Research

Why Black Girls Need the Police Talk Too

Why Black Girls Need the Police Talk Too

The police talk refers to a socialization practice wherein Black parents educate their children on how to maneuver encounters with law enforcement. According to Shannon Malone Gonzalez, a Ph.D. candidate in sociology at the University of Texas at Austin, parents deploy double consciousness to inform their children of how police officers view Black people. Double consciousness, as theorized by W.E.B. DuBois, refers to how Black people must maintain a concept of self that also includes the view of themselves as seen through the eyes of their oppressors. However, in the context of the police talk, Gonzalez argues that this double consciousness tends to rely on controlling images of Black men and how white society perceives them as a threat or the ideal criminal. This specific focus on Black men leads to a police talk that centers on Black boys and marginalize Black girls.

Gonzalez published a study in Gender & Society in 2019 that investigates how Black mothers address the unique ways Black girls experience police violence. The study included an analysis of interviews with 30 Black mothers from a southern urban city who had children between the ages of 4 and 13 years old. 70% of the mothers interviewed had daughters. Gonzalez recruited from two social clubs and two non-profit organizations to cut across economic classes. The interpretation of this analysis focused on the topics of racial profiling, the purpose of the police talk, and the advice given within the making it home framework.

How the Making It Home Framework Marginalizes Black Girls

Gonzalez argues Black mothers develop a framework that emphasizes making it home after a police encounter. This framework centers Black boys as the primary targets and Black girls as collateral. Since these mothers rely on double consciousness for this framework, they perpetuate a heteronormative understanding of which genders experience vulnerability. This framework marginalizes Black girls because it fails to consider how law enforcement targets Black women and girls specifically. Additionally, it fails to recognize how the home might not exist as a safe space for Black girls or the controlling images projected onto them as a result of adultification bias. Finally, Gonzalez also argues heteronormative assumptions pervade this discussion and does not consider how Black LGBTQ people experience encounters with the police.

While the mothers Gonzalez interviewed recognized that Black girls dealt with controlling images, they did not link these controlling images to the policing of Black women the way they did how society perceives Black boys. These mothers assumed that if a law enforcement officer targeted their daughters, race alone, rather than both race and gender, would determine how they got treated. Often, when Gonzalez prompted mothers to consider the ways police treated Black girls specifically, they would redirect the conversation to Black boys. For example, one mother argued that if a law enforcement officer pulled over their daughter if she drove a nice car, the law enforcement officer would assume that the car belonged to a drug dealer boyfriend.

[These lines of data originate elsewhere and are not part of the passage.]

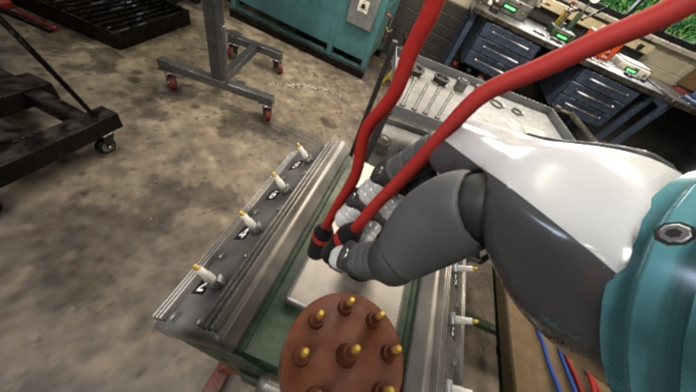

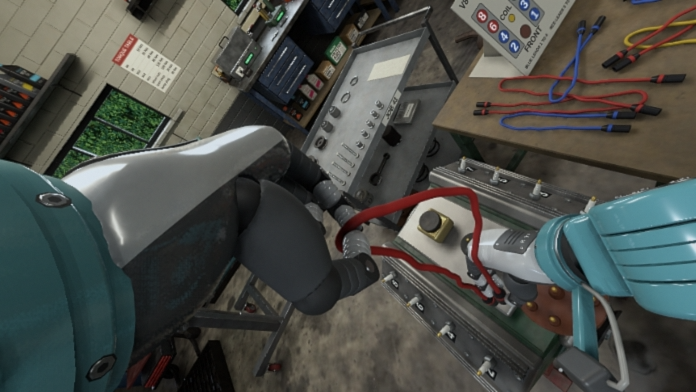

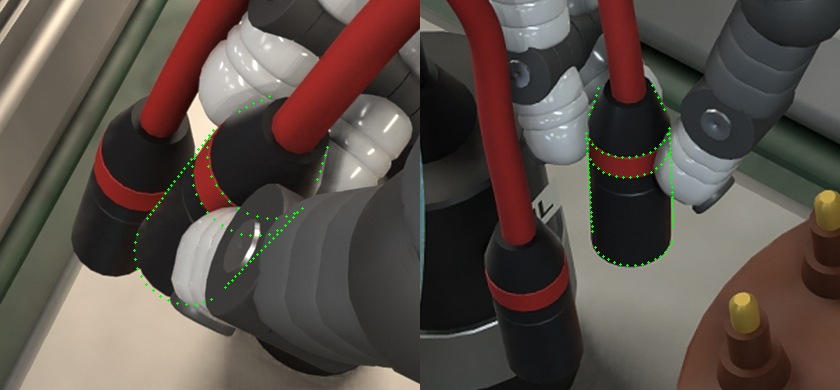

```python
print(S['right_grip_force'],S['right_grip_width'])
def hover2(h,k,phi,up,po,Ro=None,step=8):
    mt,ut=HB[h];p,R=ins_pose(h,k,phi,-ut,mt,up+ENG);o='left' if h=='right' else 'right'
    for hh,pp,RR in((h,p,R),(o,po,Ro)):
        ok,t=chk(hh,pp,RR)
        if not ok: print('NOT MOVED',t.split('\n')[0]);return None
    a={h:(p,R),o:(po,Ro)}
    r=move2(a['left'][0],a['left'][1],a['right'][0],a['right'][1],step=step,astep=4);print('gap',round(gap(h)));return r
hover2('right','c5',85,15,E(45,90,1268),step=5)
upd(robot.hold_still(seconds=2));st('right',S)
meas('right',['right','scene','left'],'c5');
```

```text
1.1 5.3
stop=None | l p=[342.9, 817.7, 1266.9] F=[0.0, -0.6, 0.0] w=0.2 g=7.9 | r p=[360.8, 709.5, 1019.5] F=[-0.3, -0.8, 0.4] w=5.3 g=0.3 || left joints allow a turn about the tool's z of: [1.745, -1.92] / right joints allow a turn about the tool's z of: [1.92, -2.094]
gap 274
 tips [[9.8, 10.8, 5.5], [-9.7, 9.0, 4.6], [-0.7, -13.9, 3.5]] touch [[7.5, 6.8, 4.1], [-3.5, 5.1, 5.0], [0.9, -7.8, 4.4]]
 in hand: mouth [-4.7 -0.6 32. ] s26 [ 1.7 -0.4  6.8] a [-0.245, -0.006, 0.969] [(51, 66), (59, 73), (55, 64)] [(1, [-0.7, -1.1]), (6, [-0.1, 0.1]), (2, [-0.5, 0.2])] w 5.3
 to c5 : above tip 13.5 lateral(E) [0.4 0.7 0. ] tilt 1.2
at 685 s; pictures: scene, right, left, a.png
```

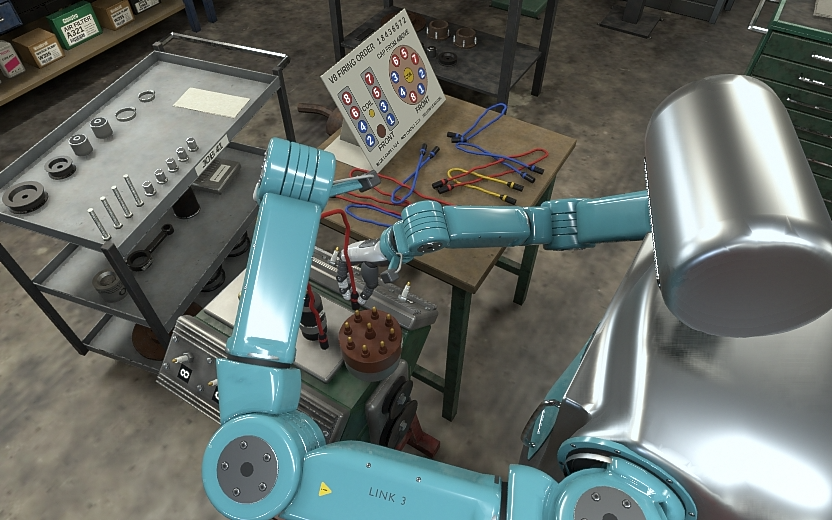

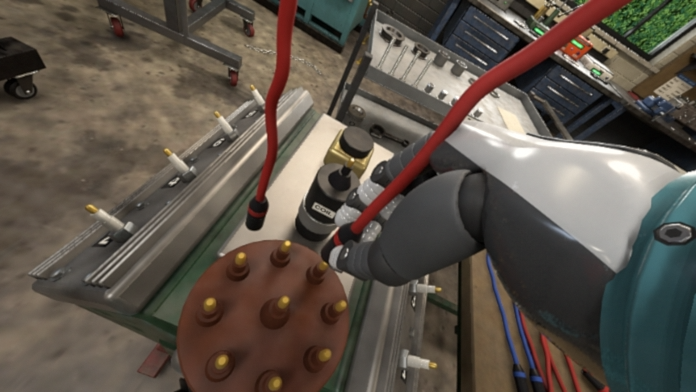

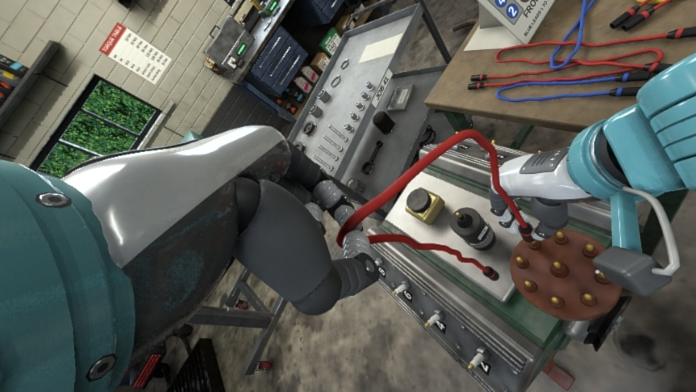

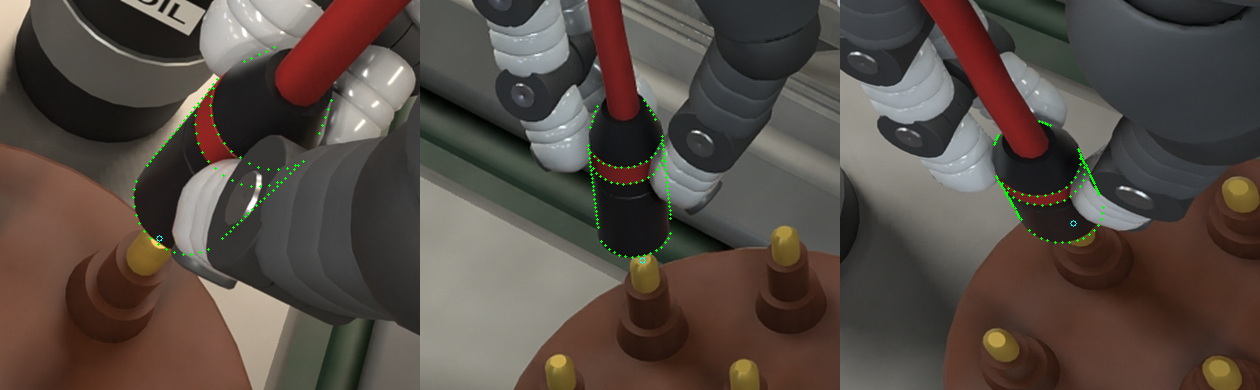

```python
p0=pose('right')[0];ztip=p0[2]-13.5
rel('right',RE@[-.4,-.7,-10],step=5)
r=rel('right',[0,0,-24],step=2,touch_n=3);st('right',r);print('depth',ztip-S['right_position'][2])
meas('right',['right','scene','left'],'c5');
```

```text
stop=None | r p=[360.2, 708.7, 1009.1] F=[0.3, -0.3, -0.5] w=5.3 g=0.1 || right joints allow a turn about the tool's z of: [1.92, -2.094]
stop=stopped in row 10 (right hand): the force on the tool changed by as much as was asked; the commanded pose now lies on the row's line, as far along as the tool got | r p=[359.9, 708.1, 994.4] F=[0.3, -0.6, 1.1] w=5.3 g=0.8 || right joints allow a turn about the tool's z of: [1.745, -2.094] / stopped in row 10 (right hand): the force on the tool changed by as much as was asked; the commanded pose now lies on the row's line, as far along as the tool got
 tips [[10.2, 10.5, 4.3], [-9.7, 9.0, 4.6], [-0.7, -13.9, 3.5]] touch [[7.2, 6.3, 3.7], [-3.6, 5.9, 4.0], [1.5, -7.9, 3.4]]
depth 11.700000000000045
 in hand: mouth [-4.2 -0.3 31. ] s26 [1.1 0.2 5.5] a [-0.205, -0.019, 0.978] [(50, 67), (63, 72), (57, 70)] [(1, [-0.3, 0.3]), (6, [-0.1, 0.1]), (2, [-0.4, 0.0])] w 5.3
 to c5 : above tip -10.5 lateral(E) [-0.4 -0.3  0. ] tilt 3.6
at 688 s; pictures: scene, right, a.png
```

Reconsidering Double Consciousness in Parent-Child Socialization About Police Encounters

The findings from Gonzalez’s interviews show that double consciousness as a paradigm for the making it home framework emphasizes black boys as vulnerable and black girls as secondary or even irrelevant to the discourse on police brutality. This framework, as Gonzalez argues, emphasizes lethal violence and rarely addresses how law enforcement victimizes Black girls and women through sexual violence. Black families assume that Black boys alone should get this socialization practice as a protective measure. However, in the article Gonzalez asserts that “centering Black girls in the police talk helps us understand the gravity of controlling images within Black families.” To reframe the police talk for Black girls, Gonzalez recommends a framework that accounts for multiple consciousness or intersectionality in relation to state violence.